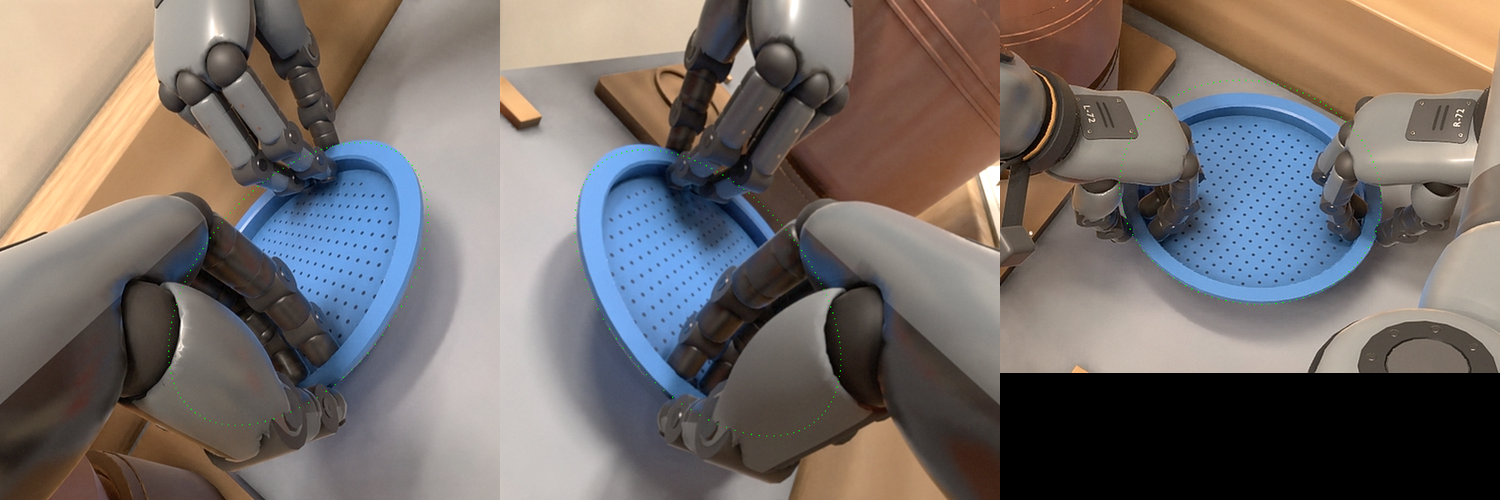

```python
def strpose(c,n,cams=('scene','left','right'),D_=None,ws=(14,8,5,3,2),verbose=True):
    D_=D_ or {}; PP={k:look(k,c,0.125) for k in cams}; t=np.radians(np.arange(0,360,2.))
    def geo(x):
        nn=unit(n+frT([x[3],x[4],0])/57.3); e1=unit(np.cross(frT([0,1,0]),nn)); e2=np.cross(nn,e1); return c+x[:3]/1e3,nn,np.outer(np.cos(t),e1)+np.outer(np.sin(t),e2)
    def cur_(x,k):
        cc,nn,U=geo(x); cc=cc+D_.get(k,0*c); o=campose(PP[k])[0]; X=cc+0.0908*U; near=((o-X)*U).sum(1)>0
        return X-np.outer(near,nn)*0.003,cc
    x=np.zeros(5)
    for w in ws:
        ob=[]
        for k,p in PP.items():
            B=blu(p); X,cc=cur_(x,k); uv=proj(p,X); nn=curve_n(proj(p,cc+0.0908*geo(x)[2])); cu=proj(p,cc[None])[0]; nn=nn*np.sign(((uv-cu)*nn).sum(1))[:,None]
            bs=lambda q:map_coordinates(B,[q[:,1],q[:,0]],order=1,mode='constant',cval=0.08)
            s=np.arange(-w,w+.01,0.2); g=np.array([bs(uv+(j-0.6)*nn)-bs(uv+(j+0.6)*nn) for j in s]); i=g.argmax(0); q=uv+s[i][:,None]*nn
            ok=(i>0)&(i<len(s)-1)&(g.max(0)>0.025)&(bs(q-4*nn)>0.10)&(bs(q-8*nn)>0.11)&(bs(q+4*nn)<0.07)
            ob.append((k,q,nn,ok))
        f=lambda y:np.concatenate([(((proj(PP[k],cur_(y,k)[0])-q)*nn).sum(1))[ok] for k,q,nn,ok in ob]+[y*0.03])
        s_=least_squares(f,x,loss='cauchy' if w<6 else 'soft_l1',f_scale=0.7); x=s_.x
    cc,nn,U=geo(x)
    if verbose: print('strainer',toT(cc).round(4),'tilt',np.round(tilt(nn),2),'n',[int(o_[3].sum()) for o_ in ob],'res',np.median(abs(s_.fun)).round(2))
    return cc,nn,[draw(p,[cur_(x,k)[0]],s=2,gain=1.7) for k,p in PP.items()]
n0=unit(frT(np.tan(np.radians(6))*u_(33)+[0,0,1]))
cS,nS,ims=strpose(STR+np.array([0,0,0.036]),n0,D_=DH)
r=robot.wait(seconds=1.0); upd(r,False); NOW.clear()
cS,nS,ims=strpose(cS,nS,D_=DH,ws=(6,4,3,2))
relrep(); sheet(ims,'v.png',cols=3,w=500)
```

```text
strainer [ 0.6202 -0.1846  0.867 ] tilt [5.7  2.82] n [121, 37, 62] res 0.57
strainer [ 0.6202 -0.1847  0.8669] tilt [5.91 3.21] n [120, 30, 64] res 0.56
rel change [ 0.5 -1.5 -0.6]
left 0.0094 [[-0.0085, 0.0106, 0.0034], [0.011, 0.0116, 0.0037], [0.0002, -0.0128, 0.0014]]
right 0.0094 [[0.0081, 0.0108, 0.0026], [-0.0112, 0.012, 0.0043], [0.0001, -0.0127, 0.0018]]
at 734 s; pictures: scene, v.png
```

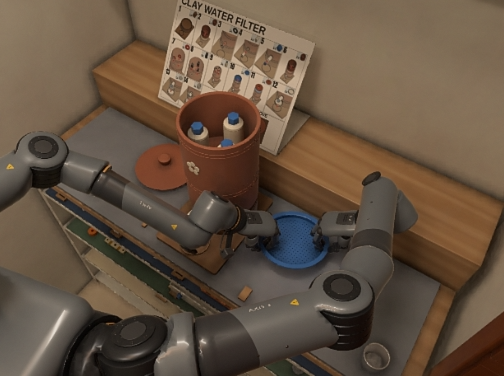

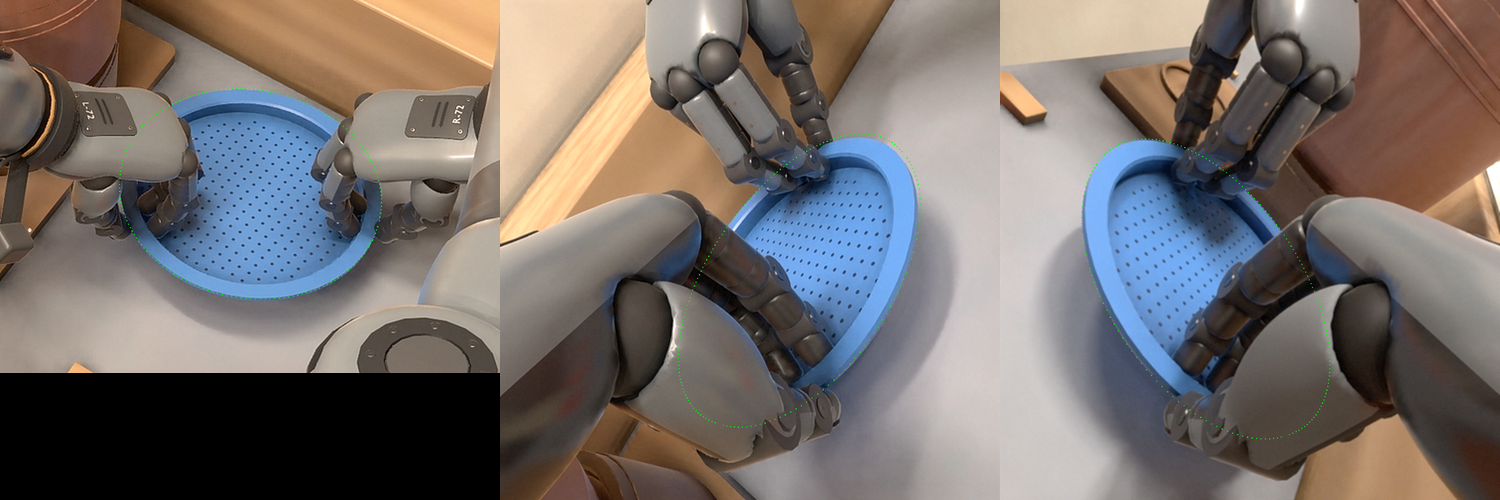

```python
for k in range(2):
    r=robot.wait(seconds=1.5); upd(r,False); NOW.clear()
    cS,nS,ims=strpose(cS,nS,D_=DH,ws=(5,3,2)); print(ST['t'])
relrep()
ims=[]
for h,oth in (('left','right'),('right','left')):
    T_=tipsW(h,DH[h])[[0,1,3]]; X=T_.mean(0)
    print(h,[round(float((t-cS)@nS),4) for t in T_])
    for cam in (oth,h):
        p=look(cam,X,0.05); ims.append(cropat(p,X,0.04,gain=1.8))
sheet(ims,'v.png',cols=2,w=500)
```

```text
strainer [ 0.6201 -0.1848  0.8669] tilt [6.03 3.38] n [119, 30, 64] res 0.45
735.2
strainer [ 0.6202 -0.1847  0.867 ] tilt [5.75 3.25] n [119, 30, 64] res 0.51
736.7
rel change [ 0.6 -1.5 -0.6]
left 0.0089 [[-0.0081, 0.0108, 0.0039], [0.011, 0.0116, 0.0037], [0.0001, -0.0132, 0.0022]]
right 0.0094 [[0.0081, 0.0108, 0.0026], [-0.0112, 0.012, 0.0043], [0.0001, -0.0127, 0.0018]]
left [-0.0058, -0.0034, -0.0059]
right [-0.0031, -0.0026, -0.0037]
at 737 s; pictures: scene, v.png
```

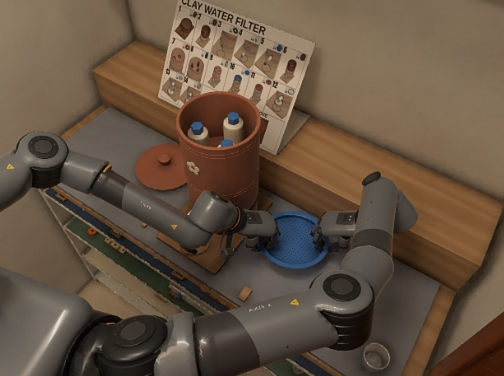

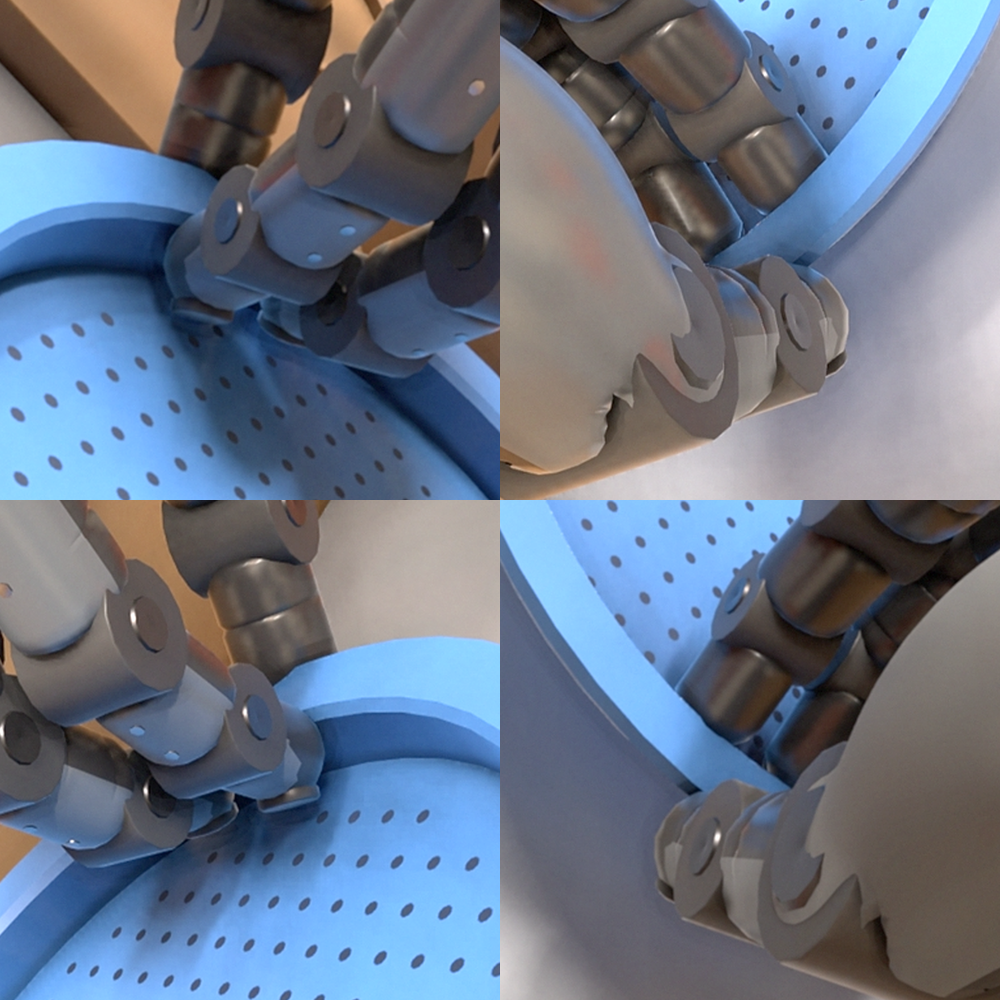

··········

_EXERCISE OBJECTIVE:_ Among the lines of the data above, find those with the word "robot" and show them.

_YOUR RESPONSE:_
r=robot.wait(seconds=1.0); upd(r,False); NOW.clear()
    r=robot.wait(seconds=1.5); upd(r,False); NOW.clear()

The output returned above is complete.